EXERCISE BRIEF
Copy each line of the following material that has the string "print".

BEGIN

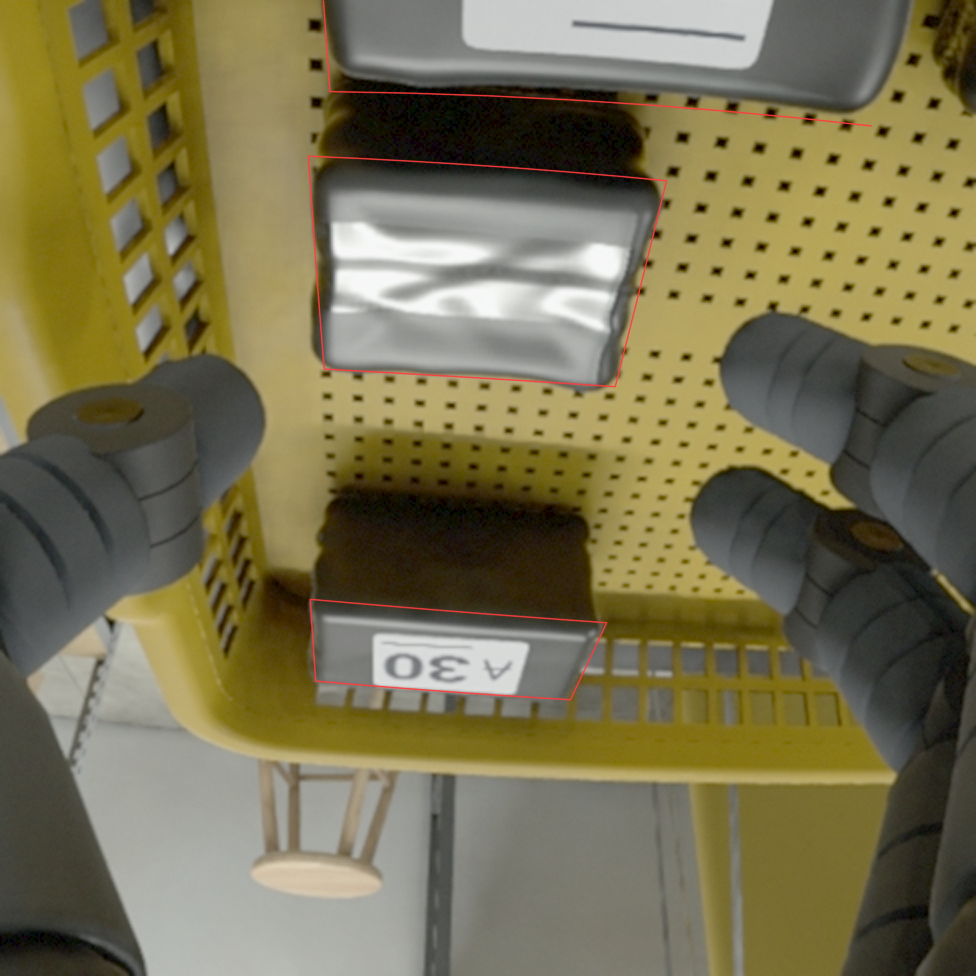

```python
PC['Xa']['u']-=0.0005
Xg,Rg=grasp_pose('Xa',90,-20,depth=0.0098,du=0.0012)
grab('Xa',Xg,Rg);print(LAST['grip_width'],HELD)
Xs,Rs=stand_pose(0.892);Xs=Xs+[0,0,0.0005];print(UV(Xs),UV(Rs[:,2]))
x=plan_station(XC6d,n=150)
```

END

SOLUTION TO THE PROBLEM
grab('Xa',Xg,Rg);print(LAST['grip_width'],HELD)
Xs,Rs=stand_pose(0.892);Xs=Xs+[0,0,0.0005];print(UV(Xs),UV(Rs[:,2]))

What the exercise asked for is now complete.